The allegory of the cave is probably the most famous of all the passages in The Republic. It is being used to show the difference between the world of senses and the world of forms. Forms are immutable and timeless, unlike what we see/feel/sense in the actual world, which are shadowy, unreliable reflections of their Forms. Plato believes that humans can never really 'see' the Forms, but there are some that are able to 'see' them more clearly than others.
The allegory he uses in the cave is that the prisoners who are chained to the wall and forced to watch the shadowy figures and scenes that can be seen through a curtain - the shadowy figures (which we know are not real), becomes their view of reality.
If a prisoner was released and forced to see the 'real' world as we know it, the brilliance of it would be painful and difficult for the prisoner to understand. At first the man would want to return to the cave and the comfort of his own reality, but once he became used to it he would eventually realize that he had been living a life of illusion in a world that he didn't even know that the sun existed. He may go back and try to teach his fellow prisoners about his new reality, but if he attempted to release them to experience what they would see as madness, they would try to kill him.

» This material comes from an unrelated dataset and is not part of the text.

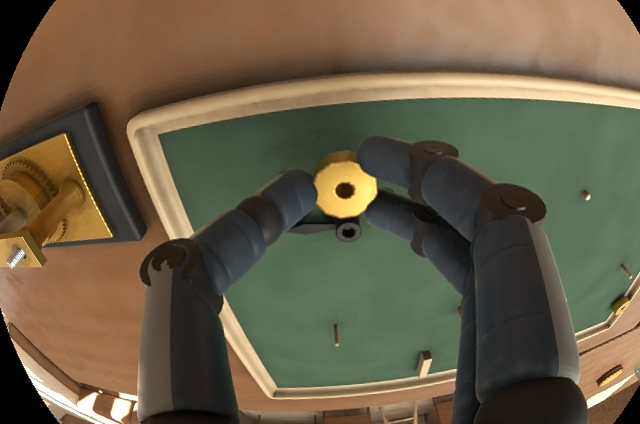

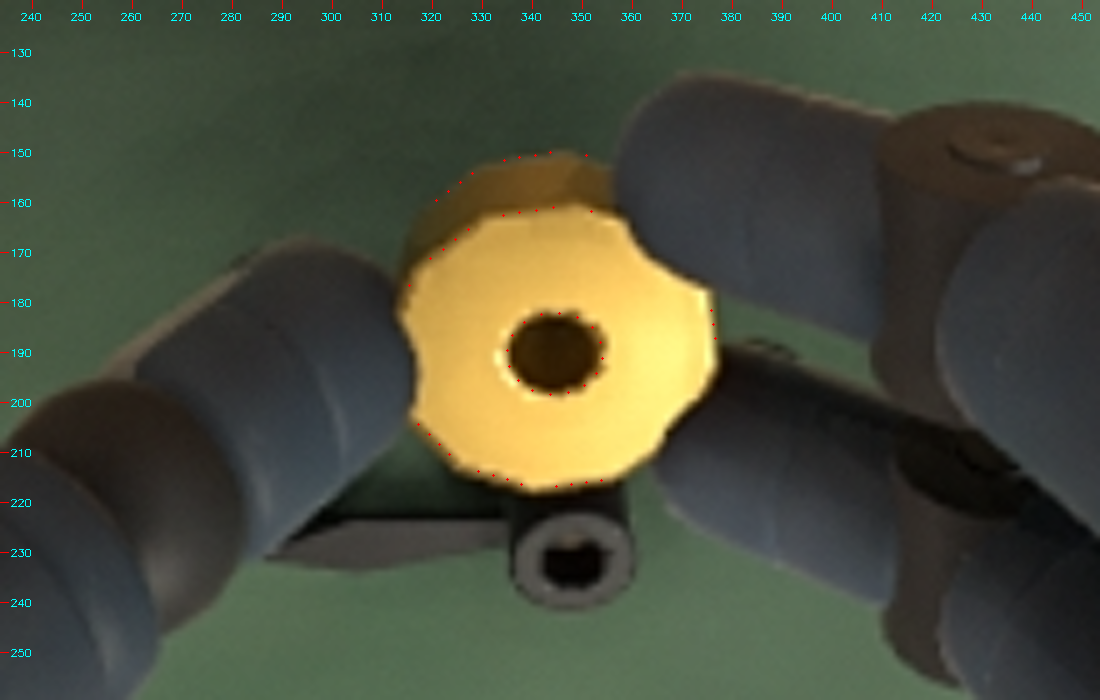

He uses this allegory to explain why philosophers are so often mocked, they have had a glimpse of the Forms and the people that they are trying to explain those ideas to find it incomprehensible. Most people are stuck in the shadowy world of the senses, like the prisoners are in the cave.
The forms/ideals were what the man in the cave "looked" at when he came out - the sun. This allegory is an education, a paidia, in the way to the ideal.